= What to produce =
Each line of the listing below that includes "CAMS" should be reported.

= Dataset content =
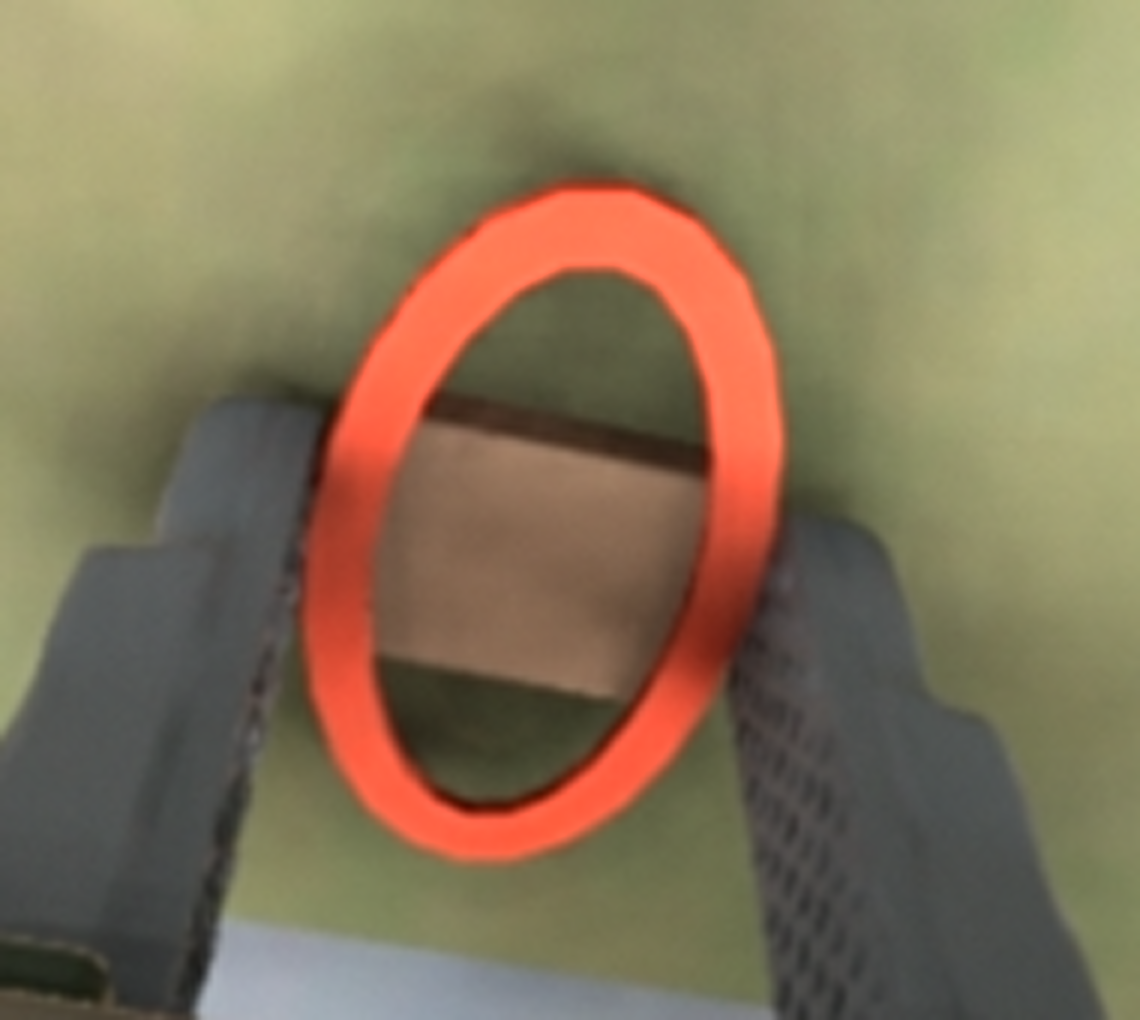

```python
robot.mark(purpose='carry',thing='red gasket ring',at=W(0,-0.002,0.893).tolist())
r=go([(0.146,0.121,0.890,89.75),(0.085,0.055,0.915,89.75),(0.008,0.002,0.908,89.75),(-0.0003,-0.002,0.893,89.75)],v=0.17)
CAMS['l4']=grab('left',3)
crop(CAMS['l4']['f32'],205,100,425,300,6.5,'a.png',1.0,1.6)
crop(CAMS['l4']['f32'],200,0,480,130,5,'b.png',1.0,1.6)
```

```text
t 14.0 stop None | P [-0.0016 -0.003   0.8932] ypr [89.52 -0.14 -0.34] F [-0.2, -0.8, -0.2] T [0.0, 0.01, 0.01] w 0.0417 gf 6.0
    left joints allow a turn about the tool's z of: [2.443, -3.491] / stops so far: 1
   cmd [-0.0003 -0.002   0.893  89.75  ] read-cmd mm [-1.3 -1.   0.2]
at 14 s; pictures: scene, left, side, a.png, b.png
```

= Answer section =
CAMS['l4']=grab('left',3)
crop(CAMS['l4']['f32'],205,100,425,300,6.5,'a.png',1.0,1.6)
crop(CAMS['l4']['f32'],200,0,480,130,5,'b.png',1.0,1.6)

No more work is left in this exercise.